Что то поблескивает на крошеве тонкого льда, растоптанной лужи.
Видит только левый глаз, второй боюсь открывать...пока. Телефон? Симка, задняя крышка. Так, попробуем подняться: руки, ноги. Черт, верхняя панель! Пустые карманы, грязь...
Как долго восстанавливается душа? Шок, паника, ужас, глаза сухие. Слезы роскошь –  на третий день.

Бубен не тяжелый, удобной крестовиной ложится в руку. Нет, не ложится,  становится ее продолжением.
Удар. Звук не передать, при каждом соприкосновении с колотушкой, он разный. Поющий, гудящий, напоминающий эхо.
В случаи раритетности, вернее реликтовости, собирает в себя всю энергетику просьб, стенаний, благодарностей и не оплаченных долгов.
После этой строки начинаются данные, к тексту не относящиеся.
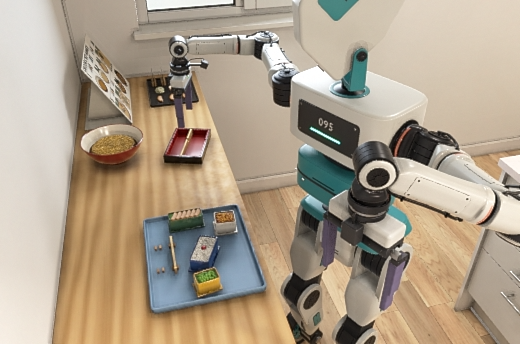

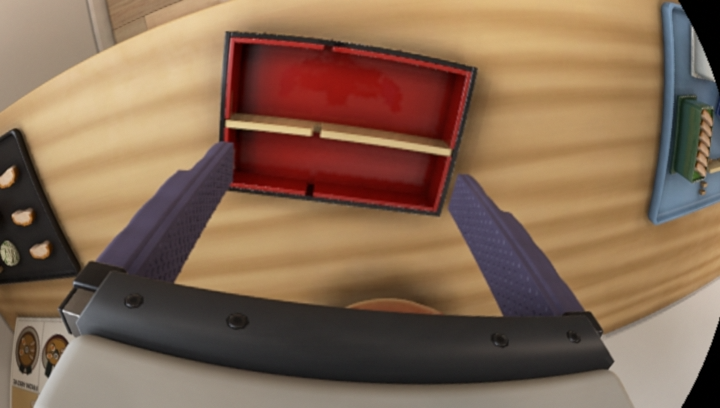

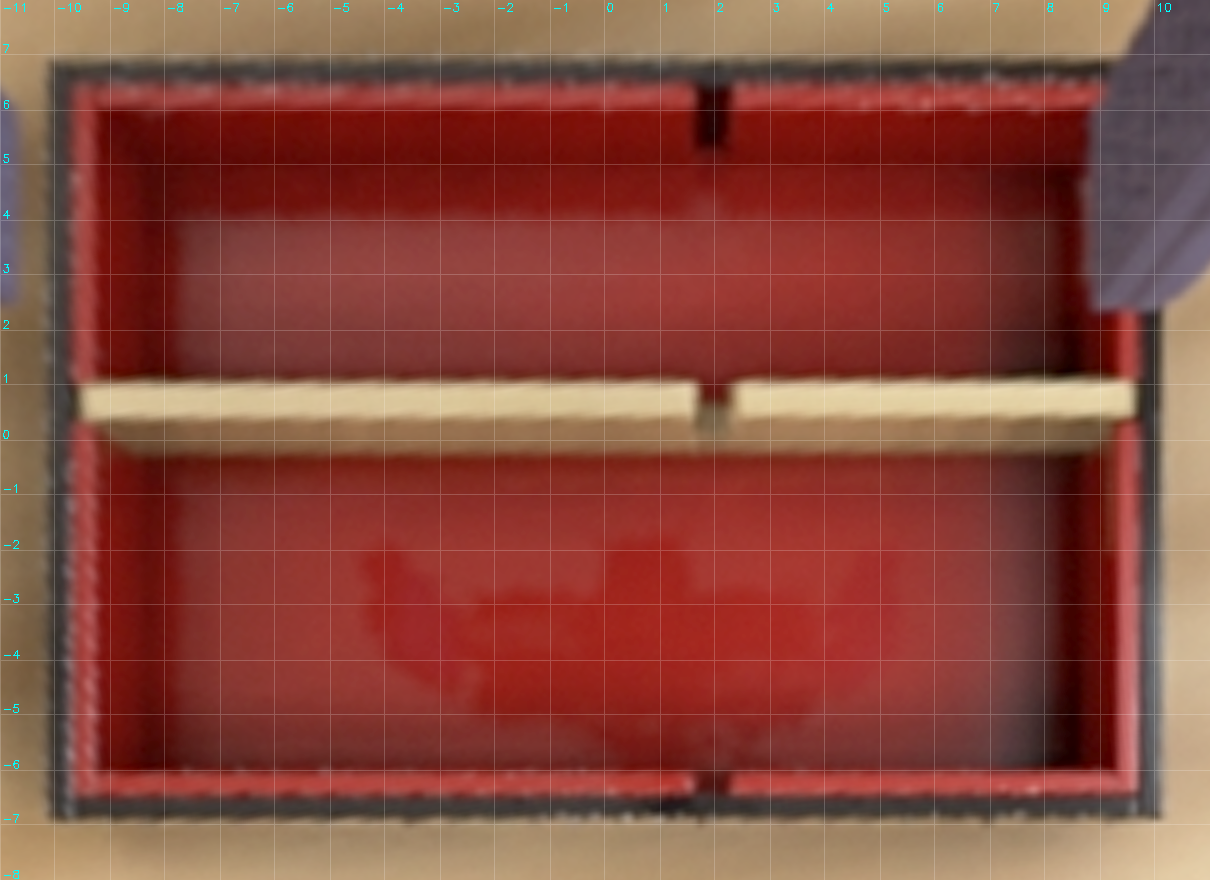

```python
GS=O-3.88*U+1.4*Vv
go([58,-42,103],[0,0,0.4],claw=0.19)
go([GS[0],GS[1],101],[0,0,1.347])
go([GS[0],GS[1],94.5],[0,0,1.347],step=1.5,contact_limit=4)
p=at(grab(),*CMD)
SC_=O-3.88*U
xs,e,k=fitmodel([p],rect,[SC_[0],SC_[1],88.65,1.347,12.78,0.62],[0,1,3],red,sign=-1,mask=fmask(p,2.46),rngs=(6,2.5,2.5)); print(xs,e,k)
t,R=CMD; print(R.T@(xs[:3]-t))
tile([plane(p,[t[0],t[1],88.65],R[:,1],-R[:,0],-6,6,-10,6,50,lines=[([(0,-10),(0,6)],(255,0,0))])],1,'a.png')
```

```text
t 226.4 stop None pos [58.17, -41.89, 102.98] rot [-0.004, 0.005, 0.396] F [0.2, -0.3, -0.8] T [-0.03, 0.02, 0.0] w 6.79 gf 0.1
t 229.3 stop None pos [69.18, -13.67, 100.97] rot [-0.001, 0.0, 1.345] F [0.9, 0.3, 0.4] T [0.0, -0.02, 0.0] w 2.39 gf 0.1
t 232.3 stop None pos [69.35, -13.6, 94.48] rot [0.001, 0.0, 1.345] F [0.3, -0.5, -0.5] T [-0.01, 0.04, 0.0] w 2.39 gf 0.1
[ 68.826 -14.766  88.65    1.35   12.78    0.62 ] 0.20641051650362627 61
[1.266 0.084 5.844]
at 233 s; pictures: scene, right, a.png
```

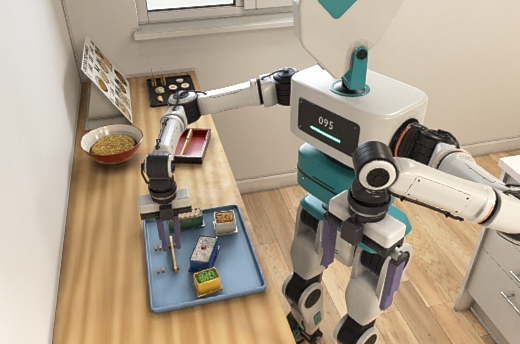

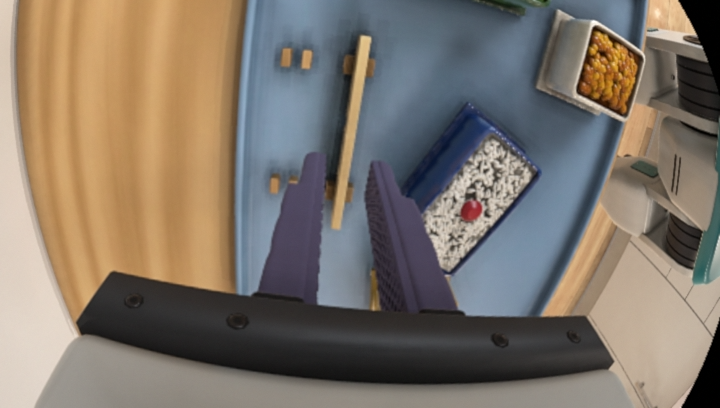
Удар. Просыпаются духи «-Кто пришел? -Отдай! Обращался?! –Помогли? –Верни если должен!». Ты просто продолжаешь чужую песню, обряд, камлание. Духи не видят лиц, не чувствуют времени, они приходят на зов.
Удар. И вписываешь в нотный стан судьбы новую мелодию, сам того не понимая. Вытряхиваешь пыльные эмоции: корчи, страдания, внезапные радости, размещая их как фигурки птиц и животных. Обереги ли? Или груз, тяжким бременем пытающийся согнуть и деформировать.